I cannot tell you how many Sunday mornings since I left you I have seemed to stand in the midst of our crowded schoolroom again, and look about and know every face and every class just as I used to; nor how many times I have heard one of our home hymns ringing very strangely and sweetly through the different music of some far-off country. I remember especially on Christmas Eve, when I was standing in the old church at Bethlehem, close to the spot where Jesus was born, when the whole church was ringing hour after hour with the splendid hymns of praise to God, how again and again it seemed as if I could hear voices that I knew well, telling each other of the “Wonderful night” of the Saviour’s birth, as I had heard them a year before; and I assure you I was glad to shut my ears for a while and listen to the more familiar strains that came wandering to me halfway round the world.[1]

Brooks wrote his hymn in late 1868 for the Sunday service on 27 December 1868. His organist, Lewis H. Redner (1831–1908), later recalled the process of being asked to write a tune for it:

As Christmas of 1868 approached, Mr. Brooks told me that he had written a simple little carol for the Christmas Sunday-school service, and he asked me to write the tune to it. The simple music was written in great haste and under great pressure. We were to practice it on the following Sunday. Mr. Brooks came to me on Friday, and said, “Redner, have you ground out that music yet to ‘O little town of Bethlehem’?” I replied, “no,” but that he should have it by Sunday.

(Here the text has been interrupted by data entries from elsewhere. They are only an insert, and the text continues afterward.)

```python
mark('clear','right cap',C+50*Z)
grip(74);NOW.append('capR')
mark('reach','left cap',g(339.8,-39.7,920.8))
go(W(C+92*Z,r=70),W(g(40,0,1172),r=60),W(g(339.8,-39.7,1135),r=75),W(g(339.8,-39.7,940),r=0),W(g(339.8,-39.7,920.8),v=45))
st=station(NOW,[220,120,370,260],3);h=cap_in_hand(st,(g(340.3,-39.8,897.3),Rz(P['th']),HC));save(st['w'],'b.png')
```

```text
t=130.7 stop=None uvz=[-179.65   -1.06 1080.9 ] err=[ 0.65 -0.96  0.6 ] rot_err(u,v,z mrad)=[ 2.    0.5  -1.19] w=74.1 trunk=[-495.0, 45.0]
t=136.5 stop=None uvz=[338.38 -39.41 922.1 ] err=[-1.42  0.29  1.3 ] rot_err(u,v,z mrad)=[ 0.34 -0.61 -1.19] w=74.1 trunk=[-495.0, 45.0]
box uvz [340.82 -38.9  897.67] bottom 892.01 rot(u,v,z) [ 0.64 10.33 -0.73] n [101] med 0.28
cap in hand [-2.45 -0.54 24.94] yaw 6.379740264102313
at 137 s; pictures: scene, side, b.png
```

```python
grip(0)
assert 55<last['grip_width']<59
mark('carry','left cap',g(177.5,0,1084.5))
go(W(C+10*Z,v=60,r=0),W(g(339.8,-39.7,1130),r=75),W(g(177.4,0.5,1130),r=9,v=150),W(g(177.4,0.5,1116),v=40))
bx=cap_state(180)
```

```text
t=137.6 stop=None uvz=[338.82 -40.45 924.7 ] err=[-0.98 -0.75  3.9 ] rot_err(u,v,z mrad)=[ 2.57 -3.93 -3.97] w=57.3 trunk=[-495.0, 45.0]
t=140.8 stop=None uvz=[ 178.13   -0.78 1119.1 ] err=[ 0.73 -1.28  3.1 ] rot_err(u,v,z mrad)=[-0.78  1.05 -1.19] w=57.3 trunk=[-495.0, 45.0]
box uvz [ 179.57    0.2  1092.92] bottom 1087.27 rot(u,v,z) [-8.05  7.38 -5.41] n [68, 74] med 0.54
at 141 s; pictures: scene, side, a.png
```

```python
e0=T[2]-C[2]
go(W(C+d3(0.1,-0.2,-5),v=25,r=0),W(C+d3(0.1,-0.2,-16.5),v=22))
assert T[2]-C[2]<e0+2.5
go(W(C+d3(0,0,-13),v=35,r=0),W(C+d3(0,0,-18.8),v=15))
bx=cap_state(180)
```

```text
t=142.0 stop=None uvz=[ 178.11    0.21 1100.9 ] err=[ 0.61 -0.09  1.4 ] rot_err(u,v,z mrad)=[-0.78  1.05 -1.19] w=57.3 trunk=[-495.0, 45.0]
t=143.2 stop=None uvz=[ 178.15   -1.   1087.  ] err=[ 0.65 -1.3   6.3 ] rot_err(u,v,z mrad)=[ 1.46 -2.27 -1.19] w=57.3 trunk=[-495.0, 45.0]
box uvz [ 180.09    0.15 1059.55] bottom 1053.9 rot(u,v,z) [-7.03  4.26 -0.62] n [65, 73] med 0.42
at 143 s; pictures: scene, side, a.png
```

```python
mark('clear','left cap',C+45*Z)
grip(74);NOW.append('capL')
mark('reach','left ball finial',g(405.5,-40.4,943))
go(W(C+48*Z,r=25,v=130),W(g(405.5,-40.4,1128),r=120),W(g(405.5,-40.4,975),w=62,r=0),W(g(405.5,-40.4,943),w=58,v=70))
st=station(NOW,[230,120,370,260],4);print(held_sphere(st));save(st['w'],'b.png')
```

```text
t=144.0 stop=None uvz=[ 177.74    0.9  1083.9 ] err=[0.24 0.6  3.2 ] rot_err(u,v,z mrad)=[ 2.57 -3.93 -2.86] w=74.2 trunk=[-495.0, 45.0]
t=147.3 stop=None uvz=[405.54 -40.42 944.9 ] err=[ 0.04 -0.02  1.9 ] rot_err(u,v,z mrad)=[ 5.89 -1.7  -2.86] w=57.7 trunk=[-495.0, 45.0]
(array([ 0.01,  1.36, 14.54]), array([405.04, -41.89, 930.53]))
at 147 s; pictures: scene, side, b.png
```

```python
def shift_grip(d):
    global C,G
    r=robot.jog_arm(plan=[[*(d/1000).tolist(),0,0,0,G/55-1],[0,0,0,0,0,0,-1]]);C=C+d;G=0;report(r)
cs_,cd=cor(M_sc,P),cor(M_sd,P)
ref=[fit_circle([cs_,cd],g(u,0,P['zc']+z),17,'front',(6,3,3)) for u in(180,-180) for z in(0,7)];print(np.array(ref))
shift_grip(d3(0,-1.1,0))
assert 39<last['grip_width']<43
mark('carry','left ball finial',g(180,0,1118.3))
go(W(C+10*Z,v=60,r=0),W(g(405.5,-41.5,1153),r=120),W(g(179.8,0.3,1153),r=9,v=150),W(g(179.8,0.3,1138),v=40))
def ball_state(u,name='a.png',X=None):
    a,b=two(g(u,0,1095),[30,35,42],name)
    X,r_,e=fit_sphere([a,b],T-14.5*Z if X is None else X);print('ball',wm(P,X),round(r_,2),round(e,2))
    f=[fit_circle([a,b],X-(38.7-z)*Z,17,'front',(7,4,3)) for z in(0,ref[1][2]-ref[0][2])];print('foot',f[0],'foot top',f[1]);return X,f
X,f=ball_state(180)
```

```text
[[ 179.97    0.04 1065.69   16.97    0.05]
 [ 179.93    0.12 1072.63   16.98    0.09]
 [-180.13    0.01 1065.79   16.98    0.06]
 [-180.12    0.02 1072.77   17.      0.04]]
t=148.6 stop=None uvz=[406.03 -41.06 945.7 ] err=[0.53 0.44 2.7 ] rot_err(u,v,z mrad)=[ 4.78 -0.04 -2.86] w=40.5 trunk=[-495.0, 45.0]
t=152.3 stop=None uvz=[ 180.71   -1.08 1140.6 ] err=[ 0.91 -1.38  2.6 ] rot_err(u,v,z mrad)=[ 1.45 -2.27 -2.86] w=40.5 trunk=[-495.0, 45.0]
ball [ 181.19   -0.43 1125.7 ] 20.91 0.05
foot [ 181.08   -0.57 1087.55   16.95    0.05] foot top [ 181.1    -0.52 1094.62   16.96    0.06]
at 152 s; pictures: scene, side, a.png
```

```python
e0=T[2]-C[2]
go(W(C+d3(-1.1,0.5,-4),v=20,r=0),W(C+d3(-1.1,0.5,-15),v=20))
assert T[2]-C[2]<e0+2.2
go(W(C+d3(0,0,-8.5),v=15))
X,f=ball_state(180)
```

On the Saturday night previous my brain was all confused about the tune. I thought more about my Sunday-school lesson than I did about the music. But I was roused from sleep late in the night hearing an angel-strain whispering in my ear, and seizing a piece of music paper I jotted down the treble of the tune as we now have it, and on Sunday morning before going to church I filled in the harmony. Neither Mr. Brooks nor I ever thought the carol or the music to it would live beyond that Christmas of 1868.

My recollection is that Richard McCauley, who then had a bookstore on Chestnut Street west of Thirteenth Street, printed it on leaflets for sale. Rev. Dr. Huntington, rector of All Saints’ Church, Worcester, Mass., asked permission to print it in his Sunday-school hymn and tune book, called The Church Porch, and it was he who christened the music SAINT LOUIS.[2]

An undated manuscript of the carol is held in the archives of the Holy Trinity Church, Philadelphia. The text of the hymn was first published in The Sunday School Service and Hymn Book, arranged by the Sunday School Committee of the Diocese of Ohio (NY: E.P. Dutton & Co., 1870 | Fig. 1), in five stanzas of eight lines.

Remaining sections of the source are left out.